Un noto giornalista liberale ucraino è morto nell'esplosione
dell'auto su cui viaggiava nel centro di Kiev. Pavel Sheremet
era uscito di casa, salito sull'auto e, dopo qualche decina di
metri, la macchina è esplosa uccidendolo. Le autorità hanno
riferito che si sarebbe trattato di un ordigno. Lo scoppio non
lontano dal teatro dell'Opera di Kiev. L'auto era della
direttrice del giornale, Olena Pretula. Sheremet viveva in
Ucraina da cinque anni, prima lavorava alla tv di Stato russa.

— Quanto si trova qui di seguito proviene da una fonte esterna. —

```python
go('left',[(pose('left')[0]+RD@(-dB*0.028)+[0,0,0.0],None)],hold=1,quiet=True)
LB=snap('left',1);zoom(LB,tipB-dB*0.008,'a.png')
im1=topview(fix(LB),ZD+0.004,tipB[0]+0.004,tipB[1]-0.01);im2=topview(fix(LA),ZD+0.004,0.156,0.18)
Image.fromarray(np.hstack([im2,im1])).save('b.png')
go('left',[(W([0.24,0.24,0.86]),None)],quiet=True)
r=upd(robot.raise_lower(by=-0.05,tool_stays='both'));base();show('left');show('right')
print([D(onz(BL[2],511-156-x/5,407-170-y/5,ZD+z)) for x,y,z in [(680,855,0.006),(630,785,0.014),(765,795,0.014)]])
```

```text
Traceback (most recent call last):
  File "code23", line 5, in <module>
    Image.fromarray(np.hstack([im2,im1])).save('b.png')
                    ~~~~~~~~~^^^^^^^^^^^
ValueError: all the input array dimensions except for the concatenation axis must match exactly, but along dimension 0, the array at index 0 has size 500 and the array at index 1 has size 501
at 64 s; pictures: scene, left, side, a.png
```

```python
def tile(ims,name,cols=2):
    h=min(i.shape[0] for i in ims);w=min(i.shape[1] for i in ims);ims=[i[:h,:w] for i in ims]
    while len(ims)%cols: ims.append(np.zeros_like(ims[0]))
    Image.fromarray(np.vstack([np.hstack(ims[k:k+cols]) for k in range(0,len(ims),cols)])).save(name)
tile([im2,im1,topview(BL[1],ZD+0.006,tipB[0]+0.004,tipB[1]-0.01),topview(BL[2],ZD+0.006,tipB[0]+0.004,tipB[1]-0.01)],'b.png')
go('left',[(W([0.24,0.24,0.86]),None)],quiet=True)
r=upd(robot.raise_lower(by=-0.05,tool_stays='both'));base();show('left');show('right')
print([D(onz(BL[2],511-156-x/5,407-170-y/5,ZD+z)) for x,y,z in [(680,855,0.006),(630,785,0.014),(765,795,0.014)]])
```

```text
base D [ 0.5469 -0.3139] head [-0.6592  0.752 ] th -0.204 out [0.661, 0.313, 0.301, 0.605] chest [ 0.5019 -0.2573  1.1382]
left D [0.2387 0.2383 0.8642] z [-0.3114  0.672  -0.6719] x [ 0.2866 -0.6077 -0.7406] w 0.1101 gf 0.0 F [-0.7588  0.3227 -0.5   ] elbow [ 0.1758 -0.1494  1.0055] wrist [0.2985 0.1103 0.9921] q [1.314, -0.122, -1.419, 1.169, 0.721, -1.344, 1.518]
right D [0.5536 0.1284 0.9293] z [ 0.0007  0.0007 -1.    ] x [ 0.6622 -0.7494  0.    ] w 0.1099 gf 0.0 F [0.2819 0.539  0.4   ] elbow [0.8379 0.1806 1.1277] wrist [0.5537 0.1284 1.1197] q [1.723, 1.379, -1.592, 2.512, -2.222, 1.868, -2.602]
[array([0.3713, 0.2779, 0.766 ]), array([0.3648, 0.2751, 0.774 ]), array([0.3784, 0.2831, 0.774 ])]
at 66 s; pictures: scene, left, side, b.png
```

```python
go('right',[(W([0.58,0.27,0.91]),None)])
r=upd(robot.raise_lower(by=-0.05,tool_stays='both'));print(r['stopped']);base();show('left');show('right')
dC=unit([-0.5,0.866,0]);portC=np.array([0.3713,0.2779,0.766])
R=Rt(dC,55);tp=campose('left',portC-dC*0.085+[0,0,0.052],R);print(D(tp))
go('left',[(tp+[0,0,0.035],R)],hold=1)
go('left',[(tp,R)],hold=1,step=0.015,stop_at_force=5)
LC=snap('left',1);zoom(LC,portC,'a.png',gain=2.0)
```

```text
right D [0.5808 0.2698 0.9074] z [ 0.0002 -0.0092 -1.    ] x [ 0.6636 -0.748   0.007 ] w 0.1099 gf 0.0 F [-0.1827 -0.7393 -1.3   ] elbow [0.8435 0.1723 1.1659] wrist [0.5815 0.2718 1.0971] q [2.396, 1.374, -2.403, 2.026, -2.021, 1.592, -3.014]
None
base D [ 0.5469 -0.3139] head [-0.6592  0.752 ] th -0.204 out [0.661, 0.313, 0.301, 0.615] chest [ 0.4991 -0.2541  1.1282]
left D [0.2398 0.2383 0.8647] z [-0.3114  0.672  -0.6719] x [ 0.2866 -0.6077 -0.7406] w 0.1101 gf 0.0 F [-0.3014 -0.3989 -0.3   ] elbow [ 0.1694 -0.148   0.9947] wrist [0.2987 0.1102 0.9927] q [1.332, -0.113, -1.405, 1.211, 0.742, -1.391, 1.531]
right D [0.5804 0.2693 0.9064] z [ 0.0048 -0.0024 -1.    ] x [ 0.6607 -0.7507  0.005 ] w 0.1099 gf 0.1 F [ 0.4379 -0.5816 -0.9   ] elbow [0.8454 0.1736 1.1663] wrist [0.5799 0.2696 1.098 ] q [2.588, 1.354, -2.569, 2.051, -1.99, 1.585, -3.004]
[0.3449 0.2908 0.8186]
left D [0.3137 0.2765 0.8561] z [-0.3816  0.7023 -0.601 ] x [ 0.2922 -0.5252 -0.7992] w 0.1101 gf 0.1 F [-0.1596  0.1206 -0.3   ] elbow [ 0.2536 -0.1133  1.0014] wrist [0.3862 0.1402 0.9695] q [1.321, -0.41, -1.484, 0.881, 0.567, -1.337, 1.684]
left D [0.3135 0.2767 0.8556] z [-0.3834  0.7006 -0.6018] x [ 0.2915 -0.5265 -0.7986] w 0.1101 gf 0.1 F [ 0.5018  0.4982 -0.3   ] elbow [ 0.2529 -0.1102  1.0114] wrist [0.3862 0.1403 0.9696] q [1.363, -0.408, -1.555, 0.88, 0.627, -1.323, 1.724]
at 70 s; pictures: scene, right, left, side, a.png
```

Il sito web della International Federation of Journalists
(Ifj), ha dovuto aggiornare il suo drammatico conteggio sul
numero dei reporter uccisi nel mondo dall'inizio dell'anno: la
finestra con la numerazione digitale che campeggia nella parte
altra della homepage è così passata da 45 a 46.
Sheremet è il primo giornalista ucciso in Ucraina nel 2016,
anno in cui il triste primato, con dieci morti, spetta all'
Afghanistan. Appena il mese scorso si è saputo che un
giornalista del network statunitense National Public Radio
(Npr), David Gilkey, e il suo traduttore, Zabihullah Tamanna,
sono morti in un attacco mentre viaggiavano con l'esercito
afghano nella provincia meridionale di Helmand.
Ma anche in India lavorare nei media è molto pericoloso.
Quest'anno i morti sono stati quattro, e tre nel vicino
Pakistan. Dall'altra parte del mondo, uno dei luoghi più
rischiosi per gli operatori dell'informazione è certamente il
Messico. Dall'inizio dell'anno i morti sono già sei. Più che in
Iraq o Siria - dove imperversa il Daesh, che nel 2014 ha mostrato
al mondo le sue intenzioni decapitando i reporter americani
James Foley e Steve Sotloff e numerosi altri - dove negli ultimi
sei mesi sono morti rispettivamente quattro e cinque
giornalisti. E quattro sono morti anche in Yemen, e due in
Turchia, dove appena quattro giorni fa, nella notte del golpe, è
rimasto ucciso un fotogiornalista, Mustafa Cambaz.
E la tendenza, a livello globale continua ad essere
drammatica, ormai da molto tempo. Negli ultimi 25 anni, secondo
un rapporto diffuso a gennaio dalla Ifj, sei mesi fa erano 2.297
i giornalisti e gli operatori nel settore dei media che hanno
perso la vita cercando di informare il mondo su guerre,
rivoluzioni, criminalità e corruzione. Oggi sono quindi quasi
2.350. Nel 1990, anno in cui la federazione ha cominciato a
raccogliere questi dati, il bilancio dei giornalisti morti era
di 40 all'anno, ma dal 2010 non è mai sceso sotto la soglia dei
100. "Gli ultimi dieci anni sono stati i peggiori - ha
commentato in un'intervista il segretario generale della
federazione, Anthony Bellanger - e il 2006 è stato il peggiore
di tutti, con 155 morti".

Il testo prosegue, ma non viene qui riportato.